Il n'échappera à personne que cette donation du sens est la seule version de la religion qui soit à peu près compatible avec l'individualisme contemporain. Elle appartient au même registre que les « valeurs », au sens actuel, qui vient bien sûr également de Nietzsche — les valeurs étant par essence une projection d'aspirations individuelles. Les valeurs sont aux normes morales ce que le sens est à la vérité.
Pour ma part, j'ai toujours préféré, un peu naïvement sans doute, envisager ma religion, et notamment la Parole qui la fonde, non pas comme ce qu'il me revient d'interpréter, mais comme ce qui m'éclaire et jette sa lumière sur ma propre vie — autrement dit, comme ce qui « m'interprète », ou par rapport à quoi je dois trouver le sens de ce qui m'arrive et de ce que je suis.
Bien sûr, toutes ces explications ne visent que l'expression « donner du sens » lorsqu'on la prend au sérieux. Elle est devenue aujourd'hui tellement inoffensive qu'il serait bien vain de monter sur ses grands chevaux. Seulement, puisque les instituteurs — bénis soient-ils — veulent eux aussi donner du sens, et aussi les hommes politiques, les publicitaires, les artistes, les intellectuels, les michelonfrays, les marchands de yaourt, les managers et une foule de professions honnêtes, eh bien, les curés vont peut-être, rassurés sur l'abondance de l'offre, pouvoir se désengager du marché du sens, et revenir au bon vieux "munus docendi", à la charge d'enseigner : la place est libre — même les instits n'en veulent plus, apparemment.

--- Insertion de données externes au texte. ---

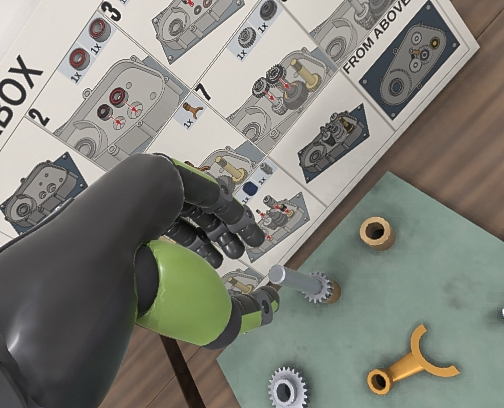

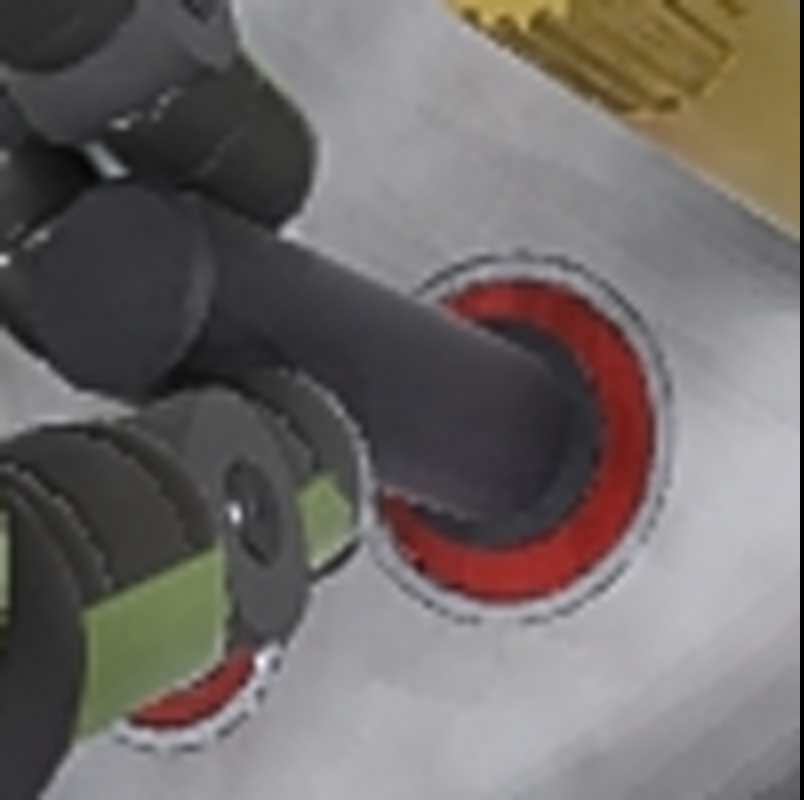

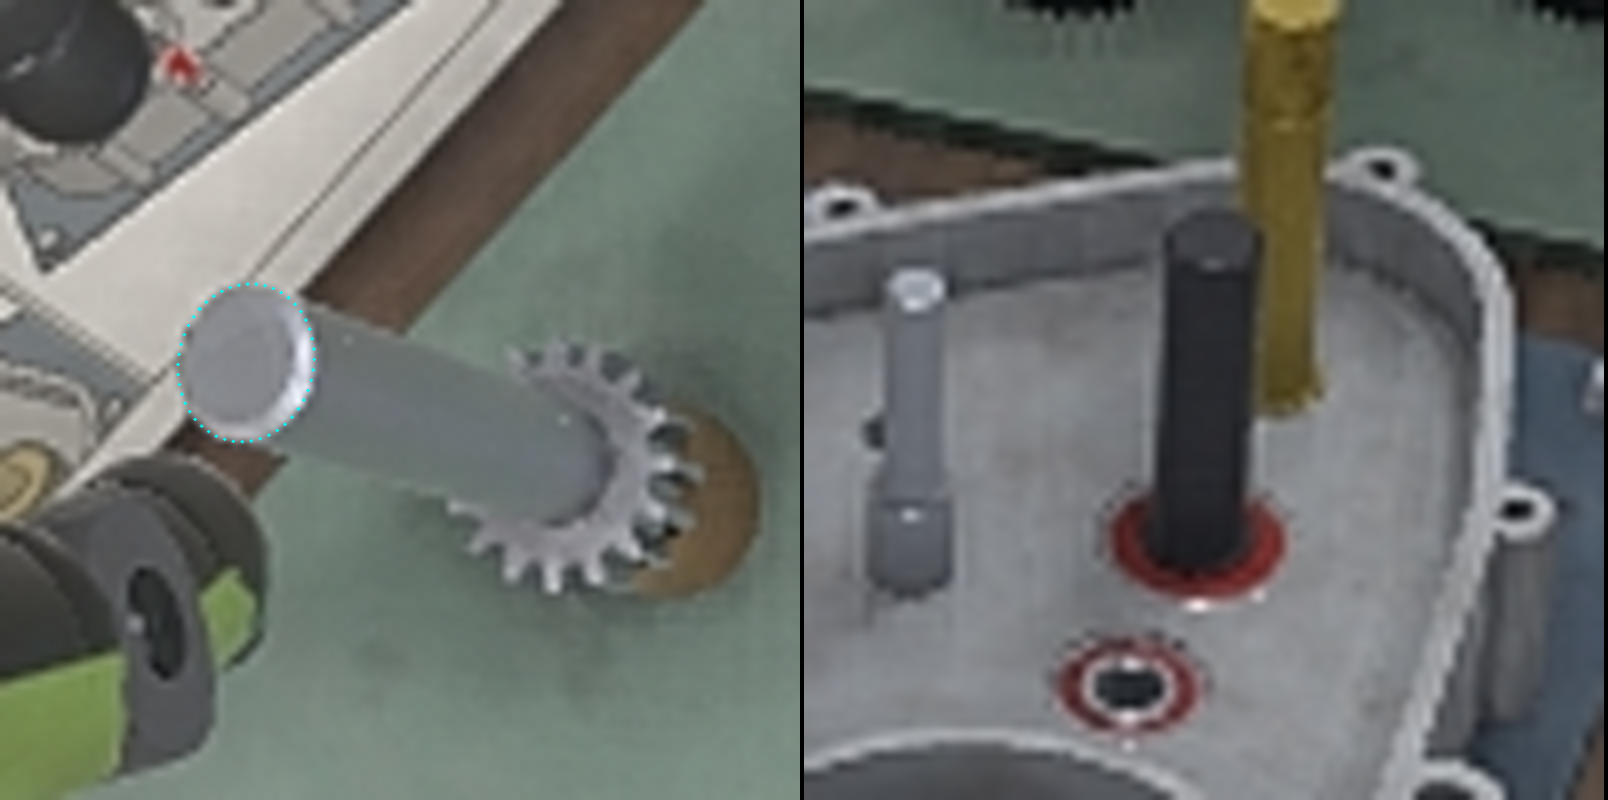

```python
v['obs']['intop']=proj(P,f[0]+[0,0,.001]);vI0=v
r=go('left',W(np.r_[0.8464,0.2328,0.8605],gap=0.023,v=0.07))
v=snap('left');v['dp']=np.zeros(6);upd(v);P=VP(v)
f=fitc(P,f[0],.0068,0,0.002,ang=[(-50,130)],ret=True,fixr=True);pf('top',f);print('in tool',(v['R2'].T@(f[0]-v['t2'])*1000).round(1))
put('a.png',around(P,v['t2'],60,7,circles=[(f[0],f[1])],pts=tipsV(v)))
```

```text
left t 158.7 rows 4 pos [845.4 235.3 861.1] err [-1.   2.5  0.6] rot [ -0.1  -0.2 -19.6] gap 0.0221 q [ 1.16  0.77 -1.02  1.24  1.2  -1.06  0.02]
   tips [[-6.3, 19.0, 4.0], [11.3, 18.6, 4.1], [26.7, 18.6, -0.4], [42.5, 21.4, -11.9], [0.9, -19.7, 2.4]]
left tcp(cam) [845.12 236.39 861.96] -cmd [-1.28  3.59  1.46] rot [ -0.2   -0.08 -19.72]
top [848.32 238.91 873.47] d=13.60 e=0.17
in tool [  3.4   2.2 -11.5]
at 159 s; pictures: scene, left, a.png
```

Écrit par : Philarete | 25/04/2008

LA RAISON

> La raison pour laquelle Nicolas Sarkozy intervient sur ces questions et le contenu de ses interventions échappent à mon entendement. La seule explication que je trouve c'est celle d'une tentative en catastrophe de perestroïka de la laïcité parce que, comme ancien ministre de l'intérieur (et comme Gorbatchev à la fin du communisme) il a de vraies informations sur le vide spirituel des français et les dangers qui en découlent (ce que les laïcards ne veulent absolument pas voir, un peu comme les dirigeants de l'ex-Allemagne de l'Est qui fêtaient les 40 ans de la RDA et du socialisme réel... cinq ou six semaines avant la chute du mur de Berlin).

Écrit par : B.H. | 25/04/2008

@ JG

> Je ne sonde pas les reins et les coeurs et je ne vous conteste pas que Charles Maurras ait pu avoir une vraie vie spirituelle ; sa conversion à la fin de sa vie le montre amplement.
Mais le premier Maurras avait clairement une vision pragmatique et utilitariste de l'Eglise comme facteur d'ordre et de stabilité et comme ciment de la société et de la nation... toutes conceptions, vous en conviendrez, assez éloignées de la foi chrétienne.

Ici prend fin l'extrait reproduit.